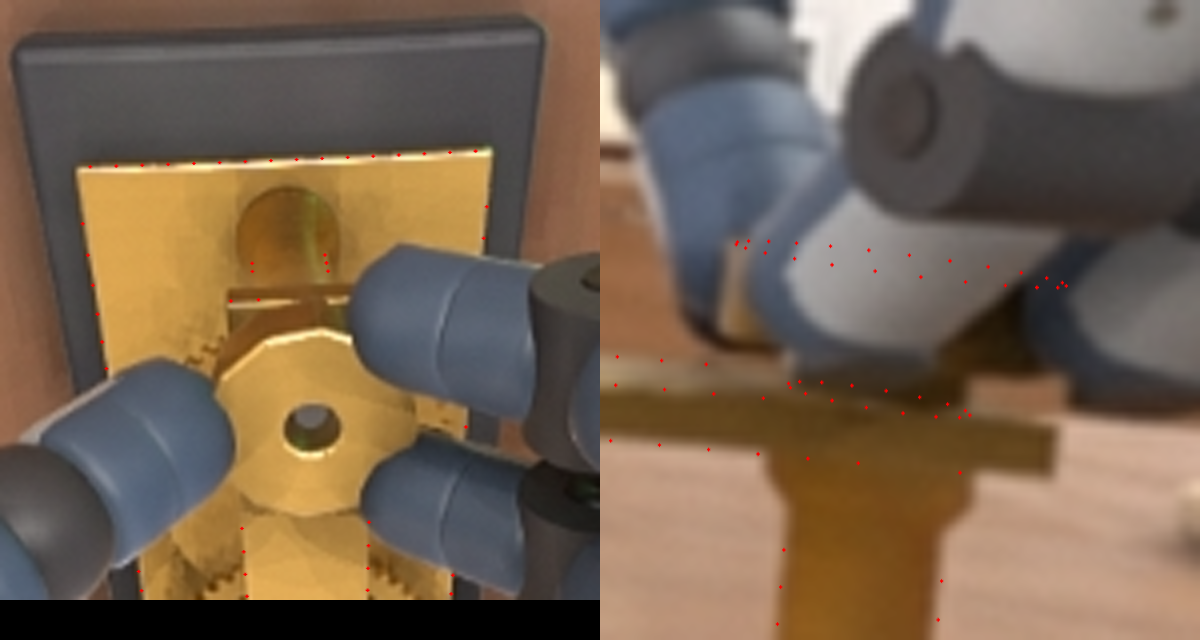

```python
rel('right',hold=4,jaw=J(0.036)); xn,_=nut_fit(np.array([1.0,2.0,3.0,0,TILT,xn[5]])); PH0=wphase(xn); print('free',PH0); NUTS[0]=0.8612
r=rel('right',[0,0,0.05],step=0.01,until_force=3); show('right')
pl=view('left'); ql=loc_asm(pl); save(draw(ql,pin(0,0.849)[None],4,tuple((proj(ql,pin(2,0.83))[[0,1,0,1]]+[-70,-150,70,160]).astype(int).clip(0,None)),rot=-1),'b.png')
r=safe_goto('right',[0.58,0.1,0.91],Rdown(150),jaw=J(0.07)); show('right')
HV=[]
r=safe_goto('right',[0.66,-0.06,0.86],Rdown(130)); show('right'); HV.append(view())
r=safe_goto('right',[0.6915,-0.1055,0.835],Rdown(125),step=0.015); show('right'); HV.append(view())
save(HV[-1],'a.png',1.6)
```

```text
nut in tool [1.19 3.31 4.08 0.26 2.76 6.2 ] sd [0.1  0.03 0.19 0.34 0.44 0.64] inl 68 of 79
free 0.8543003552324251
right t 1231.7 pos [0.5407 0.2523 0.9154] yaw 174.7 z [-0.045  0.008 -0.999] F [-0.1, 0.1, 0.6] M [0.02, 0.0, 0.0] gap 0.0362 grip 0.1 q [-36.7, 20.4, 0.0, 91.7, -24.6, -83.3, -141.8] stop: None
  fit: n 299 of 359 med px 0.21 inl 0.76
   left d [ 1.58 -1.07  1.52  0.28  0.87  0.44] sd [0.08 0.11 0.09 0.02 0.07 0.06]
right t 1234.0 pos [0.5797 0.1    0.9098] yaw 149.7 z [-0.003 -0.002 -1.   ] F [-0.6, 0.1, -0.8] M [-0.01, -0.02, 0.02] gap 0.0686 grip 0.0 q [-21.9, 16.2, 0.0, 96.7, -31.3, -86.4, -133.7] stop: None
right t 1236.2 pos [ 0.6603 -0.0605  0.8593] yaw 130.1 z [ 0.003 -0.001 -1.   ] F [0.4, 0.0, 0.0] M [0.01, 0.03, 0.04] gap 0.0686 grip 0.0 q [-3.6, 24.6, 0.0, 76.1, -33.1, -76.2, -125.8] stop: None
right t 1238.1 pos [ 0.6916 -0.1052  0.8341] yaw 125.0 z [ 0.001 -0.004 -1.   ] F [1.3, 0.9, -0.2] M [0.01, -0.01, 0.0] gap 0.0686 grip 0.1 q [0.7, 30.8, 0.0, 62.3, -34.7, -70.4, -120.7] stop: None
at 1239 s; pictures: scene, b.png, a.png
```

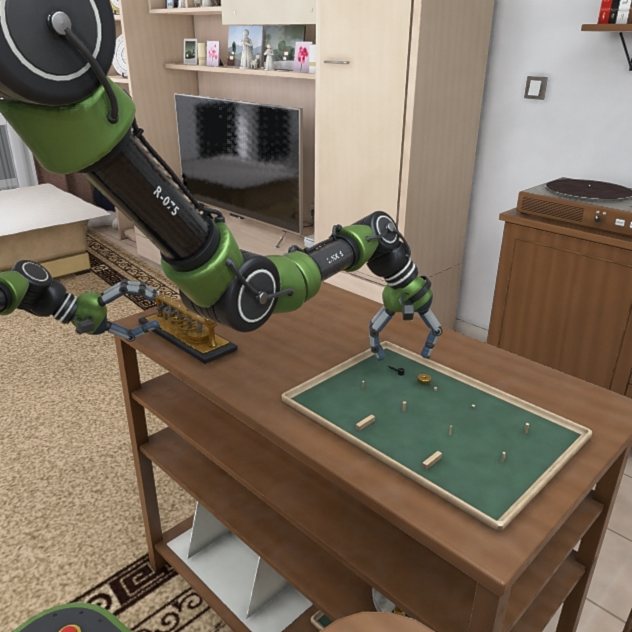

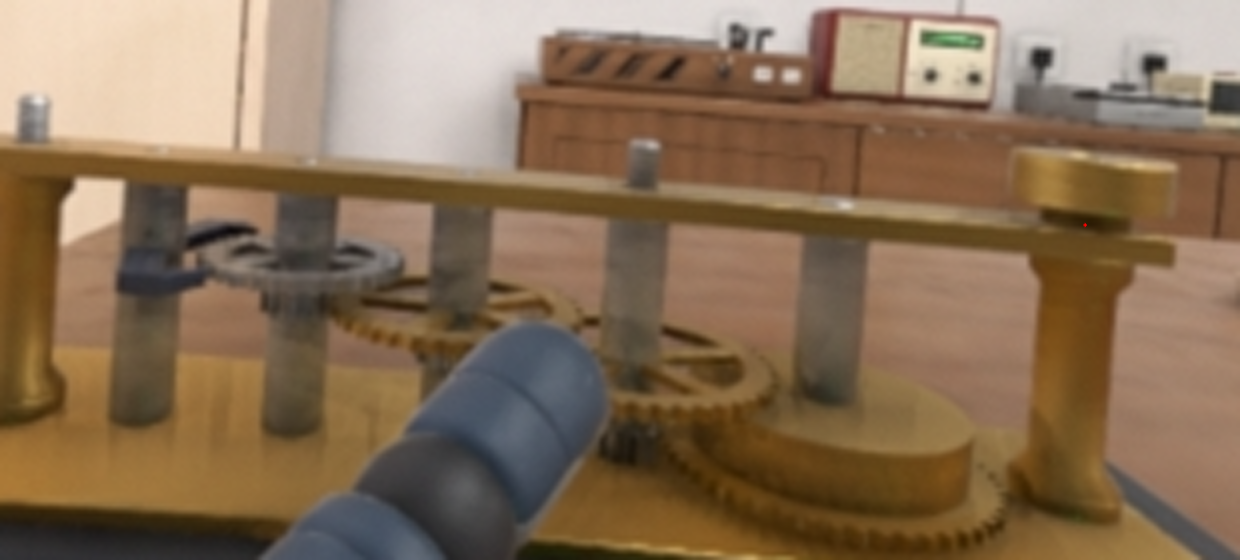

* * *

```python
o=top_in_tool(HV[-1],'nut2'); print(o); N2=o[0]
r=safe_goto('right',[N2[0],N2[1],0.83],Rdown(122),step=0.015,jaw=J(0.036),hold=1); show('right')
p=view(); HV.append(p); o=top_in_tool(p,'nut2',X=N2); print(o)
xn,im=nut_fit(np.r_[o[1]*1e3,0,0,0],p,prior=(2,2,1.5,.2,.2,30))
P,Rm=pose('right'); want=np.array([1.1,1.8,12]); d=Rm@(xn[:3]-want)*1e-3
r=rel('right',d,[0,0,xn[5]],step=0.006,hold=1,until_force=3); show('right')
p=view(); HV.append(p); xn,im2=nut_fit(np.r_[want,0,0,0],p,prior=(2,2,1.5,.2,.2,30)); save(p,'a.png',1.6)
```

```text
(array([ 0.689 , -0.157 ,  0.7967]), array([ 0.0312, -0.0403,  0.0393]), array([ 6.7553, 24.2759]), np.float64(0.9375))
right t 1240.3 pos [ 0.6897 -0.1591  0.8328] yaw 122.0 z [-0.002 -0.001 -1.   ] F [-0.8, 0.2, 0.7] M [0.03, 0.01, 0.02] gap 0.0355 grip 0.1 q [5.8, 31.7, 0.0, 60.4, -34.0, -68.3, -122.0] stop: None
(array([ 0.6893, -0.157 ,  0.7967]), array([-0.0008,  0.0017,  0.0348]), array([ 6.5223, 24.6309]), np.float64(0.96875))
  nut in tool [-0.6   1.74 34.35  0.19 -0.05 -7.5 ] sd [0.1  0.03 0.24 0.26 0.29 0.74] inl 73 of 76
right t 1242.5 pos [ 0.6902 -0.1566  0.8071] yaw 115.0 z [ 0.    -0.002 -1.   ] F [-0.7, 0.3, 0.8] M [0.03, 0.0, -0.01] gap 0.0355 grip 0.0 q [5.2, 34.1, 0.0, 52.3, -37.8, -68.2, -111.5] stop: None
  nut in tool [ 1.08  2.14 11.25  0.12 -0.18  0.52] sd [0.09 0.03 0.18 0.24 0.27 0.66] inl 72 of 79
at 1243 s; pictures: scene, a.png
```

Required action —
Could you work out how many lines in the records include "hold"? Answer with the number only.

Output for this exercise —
3